The scoreboard reported Clemens' first pitch traveled 119 miles per hour. The radar gun was shut off for a while after that, but when it came back on The Rocket had come back down to earth. Most of his fastballs came in between 84 and 88, meaning he had lost about four miles per hour over the five years since he last pitched. But Clemens was in control and his splitter, he said, was especially good. In 3 1/3 innings he threw 23 strikes on 36 pitches, struck out two, walked none and gave up one hit. The Skeeters beat the Bridgeport Bluefish 1-0.
When Clemens left the game the crowd rose to its feet. These are his people. He was born in Houston and lives 20 minutes away from Constellation Field. He pulled off his cap, revealing those dyed blonde tips of his, and waved at one grandstand, then the other. And then he parked it in the dugout next to everybody else.
And a good time was had by all.
But what now? What was that we all witnessed Saturday night? The happy ending or a new beginning?
The speculation is that Clemens is trying to get back into Major League Baseball so that he can postpone his Hall of Fame vote by five years. Getting into a game for the Houston Astros would make the most sense because the Astros are not in playoff contention and Clemens has a personal-services contract with the organization already.
Nobody seems to be in a particular hurry to squash that speculation.
Clemens says he'd never shut the door on the Astros and owner Jim Crane said he would be open to signing the legendary pitcher to a player contract if MLB would approve it.
Given that Clemens on Saturday looked like a competent professional pitcher, it is difficult to come up with reasons this shouldn't happen that don't end up sounding like "well, just because."
Early in the week Clemens established his position on the whole matter, and it cleverly places him in rhetorical no-man's land. No matter what happens next, nobody will be able to make fun of anything he has said this week.
He was asked Saturday if his performance made him think about getting back into the major leagues.

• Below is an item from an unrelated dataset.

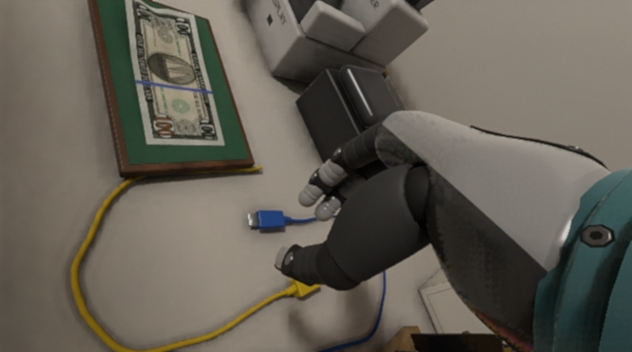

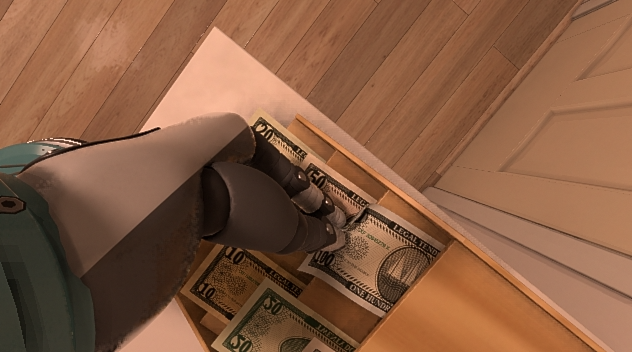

"No," he said, "it doesn't."
He was then asked if anything about the idea of pitching the big leagues again intrigued him.
"Not really," he said.
Well, OK, but why not? The reason Clemens offers is basically that he has been there and he has done that. The implication being that he has nothing left to prove. Which, of course, he does not. He won the Cy Young award seven times.
"My career speaks for itself," he says.
And so you leave wondering what Clemens really feels. He will not close the door on a return to the big leagues, but he won't open that door either.
All we know is that Clemens wanted to pitch again, and did, and pitched well. Maybe he just wanted to hear the cheers one more time. Maybe he wanted the enduring image of Roger Clemens to be on the baseball field, not in the courtroom, where he successfully defended himself against six perjury charges earlier this year. Maybe he just wanted to help out the Skeeters.
But there is this: When you see a 50-year-old Roger Clemens running his fastball in there at 87 miles per hour, and hitting his spots, getting out professional hitters, doesn't it change your perspective on the 45-year-old Clemens just a little?
It doesn't prove or disprove anything, of course, but doesn't it make it a little easier to believe he was all natural when he was throwing the low 90s in his 40s? If it can't change your mind, can you see how it might change someone else's?
If that's what Clemens was hoping to get out of Saturday's performance, he won't say it. He won't say much of anything, actually, except that he understands what it means for people to see him pitch, and he saw a chance to give them that at least one more time.
"If one person was smiling and happy," he said, "we got everything out of it we wanted."